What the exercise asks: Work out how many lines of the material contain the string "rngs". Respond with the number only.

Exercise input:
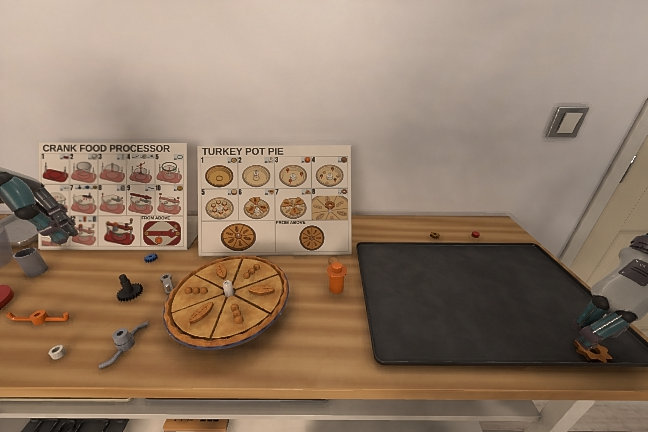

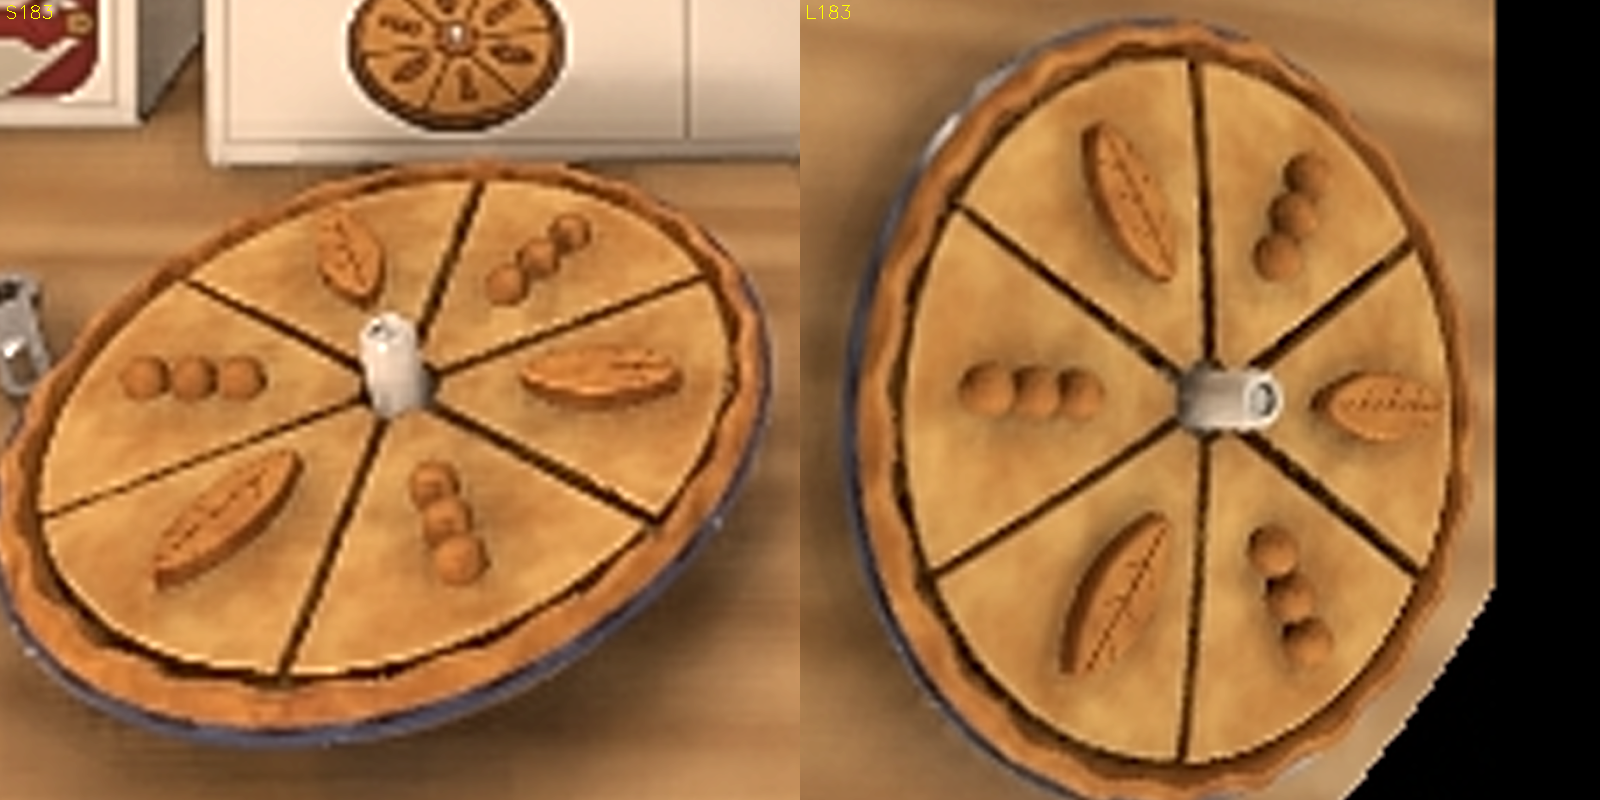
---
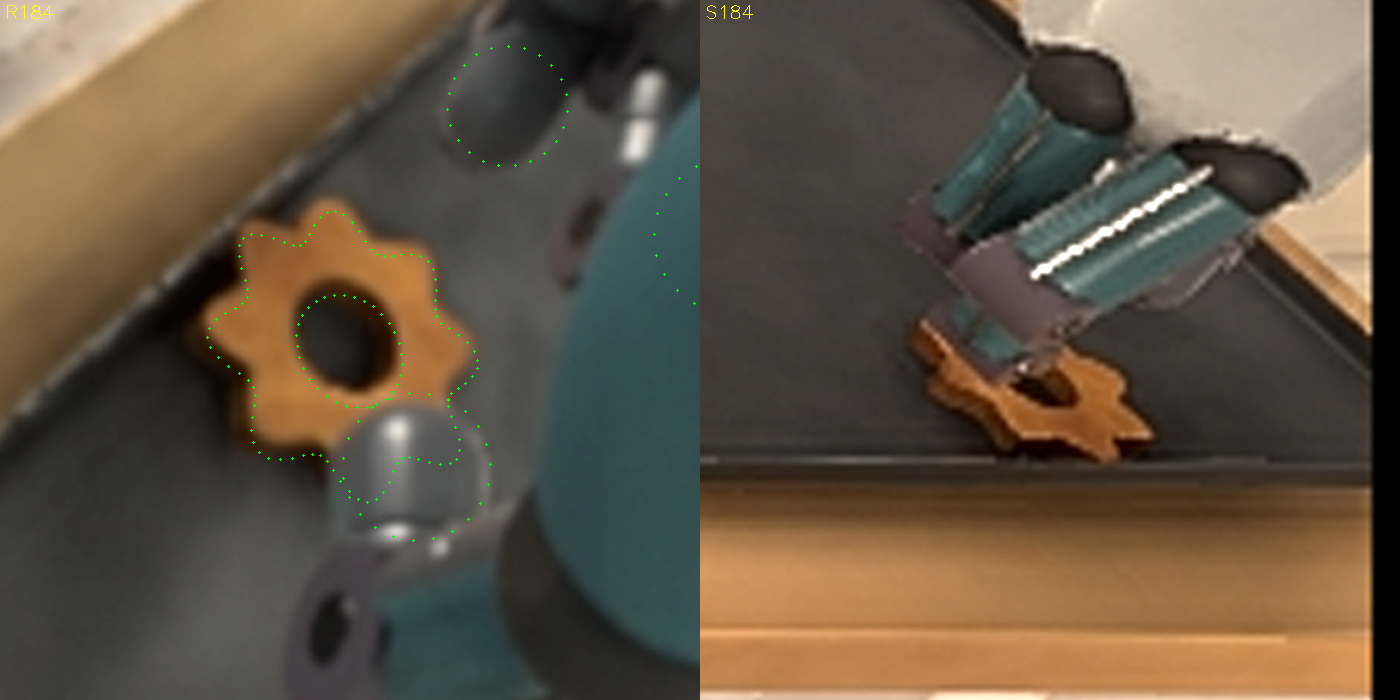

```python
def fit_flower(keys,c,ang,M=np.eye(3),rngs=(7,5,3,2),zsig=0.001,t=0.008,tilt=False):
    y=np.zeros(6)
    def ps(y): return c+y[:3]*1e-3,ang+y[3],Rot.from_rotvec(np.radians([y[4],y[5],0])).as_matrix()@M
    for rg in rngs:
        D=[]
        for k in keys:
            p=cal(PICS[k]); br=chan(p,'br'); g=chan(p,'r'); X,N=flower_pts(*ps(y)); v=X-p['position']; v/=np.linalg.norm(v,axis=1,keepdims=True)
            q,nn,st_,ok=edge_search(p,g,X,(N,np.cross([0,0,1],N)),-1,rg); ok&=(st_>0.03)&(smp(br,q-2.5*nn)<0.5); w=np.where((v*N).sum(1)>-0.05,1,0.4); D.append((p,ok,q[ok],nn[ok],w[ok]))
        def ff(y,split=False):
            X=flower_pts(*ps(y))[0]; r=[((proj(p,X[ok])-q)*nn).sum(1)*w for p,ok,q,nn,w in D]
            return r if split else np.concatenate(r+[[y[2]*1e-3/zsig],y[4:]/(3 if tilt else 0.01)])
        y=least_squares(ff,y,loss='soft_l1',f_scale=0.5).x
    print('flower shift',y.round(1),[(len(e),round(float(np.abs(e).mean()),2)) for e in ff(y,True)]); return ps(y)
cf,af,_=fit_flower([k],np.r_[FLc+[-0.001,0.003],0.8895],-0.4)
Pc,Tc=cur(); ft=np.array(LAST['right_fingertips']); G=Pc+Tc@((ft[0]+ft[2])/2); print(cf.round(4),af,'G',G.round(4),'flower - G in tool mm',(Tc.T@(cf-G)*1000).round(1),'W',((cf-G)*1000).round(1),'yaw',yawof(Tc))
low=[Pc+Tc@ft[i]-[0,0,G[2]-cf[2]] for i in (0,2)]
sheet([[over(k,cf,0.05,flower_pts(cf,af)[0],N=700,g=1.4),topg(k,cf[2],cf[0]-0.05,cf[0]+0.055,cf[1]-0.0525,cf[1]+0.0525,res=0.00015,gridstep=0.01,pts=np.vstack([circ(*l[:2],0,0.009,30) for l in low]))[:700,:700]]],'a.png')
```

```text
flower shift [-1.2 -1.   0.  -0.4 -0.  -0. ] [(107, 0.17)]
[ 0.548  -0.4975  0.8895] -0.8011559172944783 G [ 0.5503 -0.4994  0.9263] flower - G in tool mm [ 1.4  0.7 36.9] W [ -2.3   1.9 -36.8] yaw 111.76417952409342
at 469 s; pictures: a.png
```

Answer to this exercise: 2